Initially, tenants got a 50% discount if they had lived in the home for 20 years, but this became a 70% discount after 15 years. The discounts were capped at £50,000.
New Labour in 1997 reduced the discount to £22,000 outside London and £38,000 in the capital. In 2003 it was reduced further to £16,000 in London.
It estimated that Right To Buy had cost £400 million by 1997.
By 2012 only 2,600 Right To Buy sales took place, compared with a high of 69,500 in 2003-4.
The Coalition government increased the discount cap to £75,000 in April 2012, but this was extended to £100,000 in 2013 as high property prices deterred take-up, and from the next year the discount rose with inflation.
Mr Copley concludes: “Nearly 40 years on, the long-term consequences of the Right to Buy have not built a property owning utopia, but have instead concentrated a significant portion of state funded assets into the ownership of private landlords. Steps must be taken to prevent this from continuing.”
The Conservative government has been well aware of the danger of councils’ expensive major works schemes to its ambitions to expand home ownership.
In 2014 Communities Secretary Eric Pickles introduced Florrie’s Law, named after Florence Bourne, 93, who died anxious at owing £50,000 to Newham council for a badly estimated major works bill.
Council leaseholders were to see major works bills capped at £15,000 in London and £10,000 outside the capital. But the catch was that the works had to involve the use of direct central government funding. These grants have almost completely dried up and LKP is unaware that Florrie’s Law has actually been deployed anywhere since it was placed on the statute book.
It would of course involve yet further subsidy by taxpayers of a minority of people’s dreams of home ownership – as well as a sizeable number of investors.

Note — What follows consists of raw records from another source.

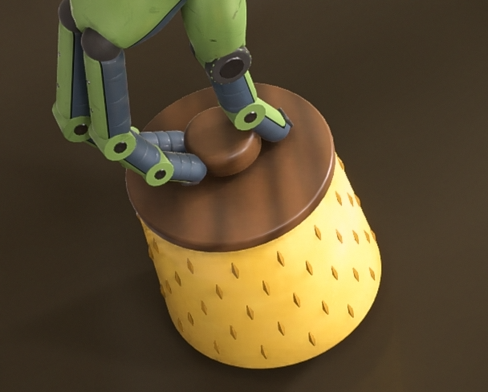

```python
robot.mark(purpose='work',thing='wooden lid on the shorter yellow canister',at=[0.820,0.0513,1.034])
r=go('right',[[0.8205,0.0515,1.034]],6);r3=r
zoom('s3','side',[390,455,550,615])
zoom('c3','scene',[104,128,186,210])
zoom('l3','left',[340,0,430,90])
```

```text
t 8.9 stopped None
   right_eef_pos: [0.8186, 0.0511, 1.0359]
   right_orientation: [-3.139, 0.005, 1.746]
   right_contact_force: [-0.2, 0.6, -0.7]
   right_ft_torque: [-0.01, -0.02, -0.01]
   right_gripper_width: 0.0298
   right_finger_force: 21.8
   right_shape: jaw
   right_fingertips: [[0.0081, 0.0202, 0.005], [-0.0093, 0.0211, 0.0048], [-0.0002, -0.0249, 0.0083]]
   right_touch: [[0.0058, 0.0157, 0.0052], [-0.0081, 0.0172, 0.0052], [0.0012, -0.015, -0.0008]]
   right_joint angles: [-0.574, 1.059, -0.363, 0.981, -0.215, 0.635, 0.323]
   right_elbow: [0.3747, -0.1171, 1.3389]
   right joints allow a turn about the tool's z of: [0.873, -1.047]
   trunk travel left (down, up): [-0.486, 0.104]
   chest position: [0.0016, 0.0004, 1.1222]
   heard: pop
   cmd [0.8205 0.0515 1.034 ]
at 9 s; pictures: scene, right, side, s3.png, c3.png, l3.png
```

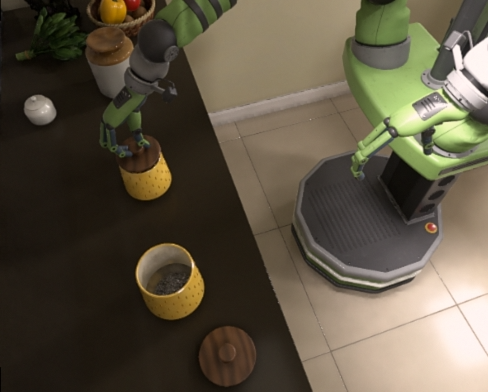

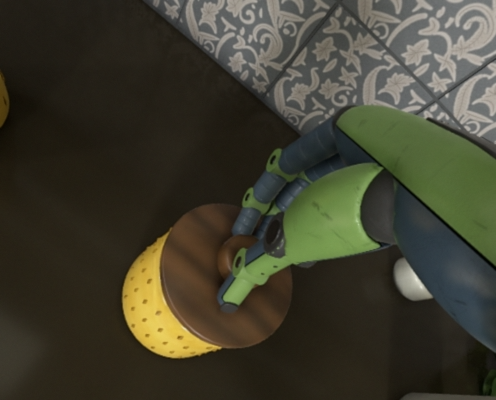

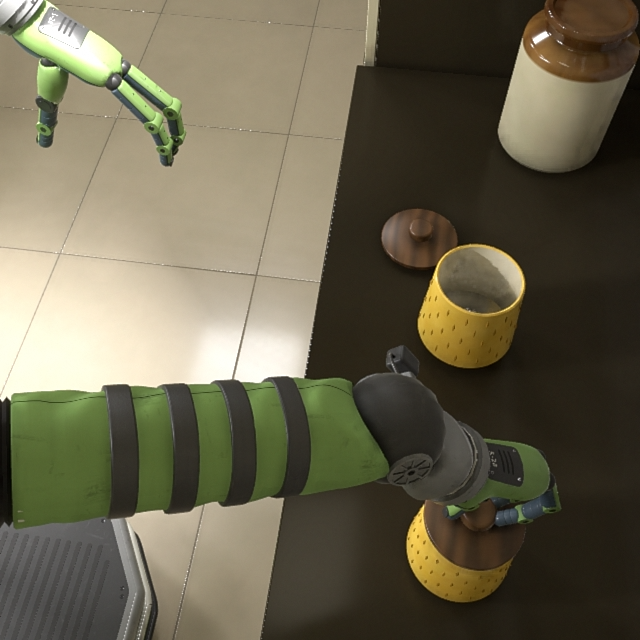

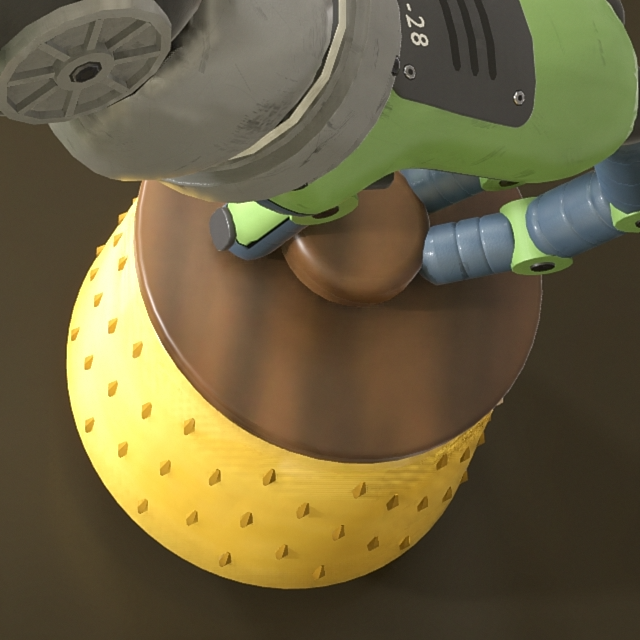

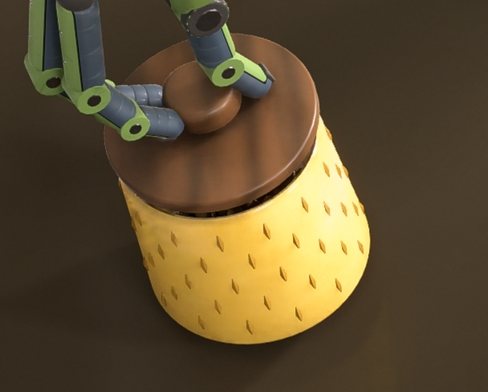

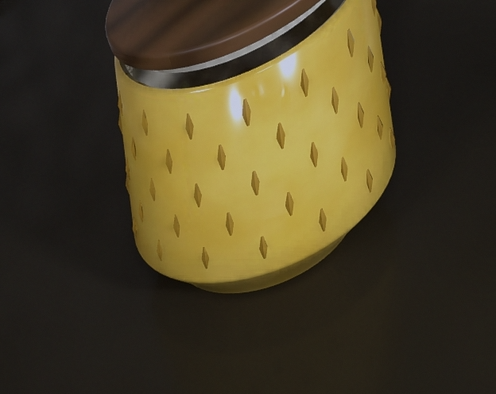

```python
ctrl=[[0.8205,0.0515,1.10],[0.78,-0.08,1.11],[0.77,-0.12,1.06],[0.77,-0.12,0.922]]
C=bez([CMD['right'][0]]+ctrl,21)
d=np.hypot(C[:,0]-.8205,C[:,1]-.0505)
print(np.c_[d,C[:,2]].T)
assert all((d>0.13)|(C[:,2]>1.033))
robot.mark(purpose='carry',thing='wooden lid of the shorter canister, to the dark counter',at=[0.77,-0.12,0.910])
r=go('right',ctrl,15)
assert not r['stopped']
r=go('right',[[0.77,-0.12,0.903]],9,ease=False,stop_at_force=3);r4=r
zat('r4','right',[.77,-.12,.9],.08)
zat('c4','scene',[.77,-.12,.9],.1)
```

As Right To Buy’s purpose is to increase home ownership, there is no reason at all why the properties should not be covenanted to owner-occupation only with very restricted opportunity to rent the place out as an investment.
After all, we have seen something similar with the Building Safety Fund: if you own five properties anywhere, then you are on your own when it comes to paying for the building’s remediation.